We'll find out next week. Next time: The finale.

AND NOW WHAT I THINK... NOW

(Spoiler warning; there are spoilers)

Yeah, the finale sticks the landing. No surprise there. Unlike the week when I wrote the above piece, we're in the future now. Dark Water and Death In Heaven are out. You can watch one right after the other, and because of that stuff I said I had to do this weekend, I am going to go and watch Death In Heaven immediately after this goes live. It's here I get to play with mirror symbolism again. The final shot, sure, is that little kid Danny shot being reflected on the Ipad screen. There's also the fact that the titular Dark Water deals with refraction. That's not the same thing as reflection, to be sure, but it deals with light being intercepted from a surface. No, more to the point, this episode has the Cybermen. Having turned Clara into a dark mirror of the Doctor (which she embraces full-on in this episode, but more on that in a second), the show now holds the dark mirror up to humanity. We are the Cybermen, and the Cybermen are us. I'd talk about the Qlippoth or whatever that is, but I ain't Phil Sandifer. What I do know is that the Cybermen are a bunch of emotionless stomping zombies, and we also know that the mirror symbolism is rampant. So the dark mirror of the emotionless Cybermen is reflected, and we get Clara and Danny. The light mirror, the emotional core of the whole thing. Clara's grief over Danny's sudden, ordinary, out of nowhere death causes her to falter, and she darkens. It is she who looms over the blighted volcano, attempting to threaten the very man she reflects into doing as she demands. Clara Oswald, in her anguish, has become her very own Oncoming Storm, and in her grief she exiles them both to a lava landscape, weeping while professing that she would do it again. Of course, a mirror cannot be as powerful as the original. This alchemy is diluted. The Doctor was in charge all along. He wanted to see how far she would go, and he has. Now he's going to help his friend, because that's what you do. That goddamn line about her betraying him not making a difference. That is Doctor Who, and it is wonderful and beautiful and a sweeping statement about the man the Doctor is. Say what you will about Stevie Moffat and his plot holes or slip-ups, but sometimes he just gets it, y'know?
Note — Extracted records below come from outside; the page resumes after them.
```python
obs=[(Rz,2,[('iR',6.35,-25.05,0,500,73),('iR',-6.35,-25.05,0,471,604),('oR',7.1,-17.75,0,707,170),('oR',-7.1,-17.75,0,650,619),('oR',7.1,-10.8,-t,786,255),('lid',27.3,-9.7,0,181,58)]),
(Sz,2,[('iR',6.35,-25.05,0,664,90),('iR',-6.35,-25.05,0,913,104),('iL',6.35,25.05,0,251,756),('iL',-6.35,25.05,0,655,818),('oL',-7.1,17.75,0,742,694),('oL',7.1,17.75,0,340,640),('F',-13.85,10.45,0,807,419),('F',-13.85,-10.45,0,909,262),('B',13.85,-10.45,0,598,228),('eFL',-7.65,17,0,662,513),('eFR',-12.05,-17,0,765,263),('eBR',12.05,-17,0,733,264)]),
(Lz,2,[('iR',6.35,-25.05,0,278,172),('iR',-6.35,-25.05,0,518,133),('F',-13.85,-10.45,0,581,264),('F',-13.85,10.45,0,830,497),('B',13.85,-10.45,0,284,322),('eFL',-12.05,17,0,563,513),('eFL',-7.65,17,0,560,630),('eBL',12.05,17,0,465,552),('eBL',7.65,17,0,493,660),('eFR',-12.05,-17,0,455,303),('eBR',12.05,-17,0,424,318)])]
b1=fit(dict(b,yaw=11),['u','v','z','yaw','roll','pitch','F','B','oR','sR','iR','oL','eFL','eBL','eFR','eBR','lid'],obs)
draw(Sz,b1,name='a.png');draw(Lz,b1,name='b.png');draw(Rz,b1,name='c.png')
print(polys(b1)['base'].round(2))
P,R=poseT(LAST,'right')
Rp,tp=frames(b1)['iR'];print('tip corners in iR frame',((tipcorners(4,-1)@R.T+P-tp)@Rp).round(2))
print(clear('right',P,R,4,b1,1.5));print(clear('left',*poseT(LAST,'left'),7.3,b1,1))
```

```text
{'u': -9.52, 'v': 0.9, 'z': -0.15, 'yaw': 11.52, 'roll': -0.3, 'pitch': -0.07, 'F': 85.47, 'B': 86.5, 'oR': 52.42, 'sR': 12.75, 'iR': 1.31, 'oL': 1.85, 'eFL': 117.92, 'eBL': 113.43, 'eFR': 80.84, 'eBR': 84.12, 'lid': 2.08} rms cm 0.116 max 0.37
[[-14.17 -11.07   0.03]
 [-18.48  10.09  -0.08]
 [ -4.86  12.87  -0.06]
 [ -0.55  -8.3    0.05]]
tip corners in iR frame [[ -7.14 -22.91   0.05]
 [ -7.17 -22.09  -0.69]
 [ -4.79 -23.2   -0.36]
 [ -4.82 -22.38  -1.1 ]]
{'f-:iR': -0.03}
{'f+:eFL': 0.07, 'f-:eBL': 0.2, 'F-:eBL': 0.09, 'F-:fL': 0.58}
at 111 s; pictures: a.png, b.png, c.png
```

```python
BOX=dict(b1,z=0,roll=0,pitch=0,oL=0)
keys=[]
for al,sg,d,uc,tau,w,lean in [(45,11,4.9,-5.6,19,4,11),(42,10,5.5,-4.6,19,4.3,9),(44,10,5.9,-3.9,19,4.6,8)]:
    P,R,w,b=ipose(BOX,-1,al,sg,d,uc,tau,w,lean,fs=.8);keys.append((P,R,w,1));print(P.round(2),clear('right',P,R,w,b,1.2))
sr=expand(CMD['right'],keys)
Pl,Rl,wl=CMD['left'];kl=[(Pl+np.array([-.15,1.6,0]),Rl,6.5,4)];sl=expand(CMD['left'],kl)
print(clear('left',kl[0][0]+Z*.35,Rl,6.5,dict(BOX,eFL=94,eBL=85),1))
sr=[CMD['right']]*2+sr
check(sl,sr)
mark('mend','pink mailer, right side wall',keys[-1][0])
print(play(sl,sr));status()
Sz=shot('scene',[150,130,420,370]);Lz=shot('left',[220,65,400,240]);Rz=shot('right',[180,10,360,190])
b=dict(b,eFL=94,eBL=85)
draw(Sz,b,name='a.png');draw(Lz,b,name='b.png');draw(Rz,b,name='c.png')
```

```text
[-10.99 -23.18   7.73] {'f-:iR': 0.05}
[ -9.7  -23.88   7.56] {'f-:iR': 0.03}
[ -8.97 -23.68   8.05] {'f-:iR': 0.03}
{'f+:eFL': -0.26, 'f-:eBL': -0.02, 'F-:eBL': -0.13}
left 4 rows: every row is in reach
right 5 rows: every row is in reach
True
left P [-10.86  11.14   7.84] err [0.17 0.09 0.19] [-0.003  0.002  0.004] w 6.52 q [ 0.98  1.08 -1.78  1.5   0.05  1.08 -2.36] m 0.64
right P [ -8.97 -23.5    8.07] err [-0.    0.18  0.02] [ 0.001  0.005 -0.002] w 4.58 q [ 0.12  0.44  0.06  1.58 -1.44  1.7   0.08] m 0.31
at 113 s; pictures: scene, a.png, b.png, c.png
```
He also gets how to scare people. The entire concept of being sentient when you're dead, and being able to feel what happens to your body? That's absolutely pants-shittingly horrifying. There's enough ambiguity here that you're not sure how much of this entire 3W stuff is all a ruse that Missy just made up. Certainly her magic hard drive is able to pull people's minds from their bodies when they're dead, and there has to be some liminal connection between those minds and their original bodies. Then those bodies get turned into Cybermen, or they like... shove the minds into other spare bodies? Like, if Missy is running around stealing people like the Half-Faced Man or Gretchen, she has to have spares. I went through this song and dance before. The plan is kinda gonzo, but Missy is kinda gonzo too so... there you go.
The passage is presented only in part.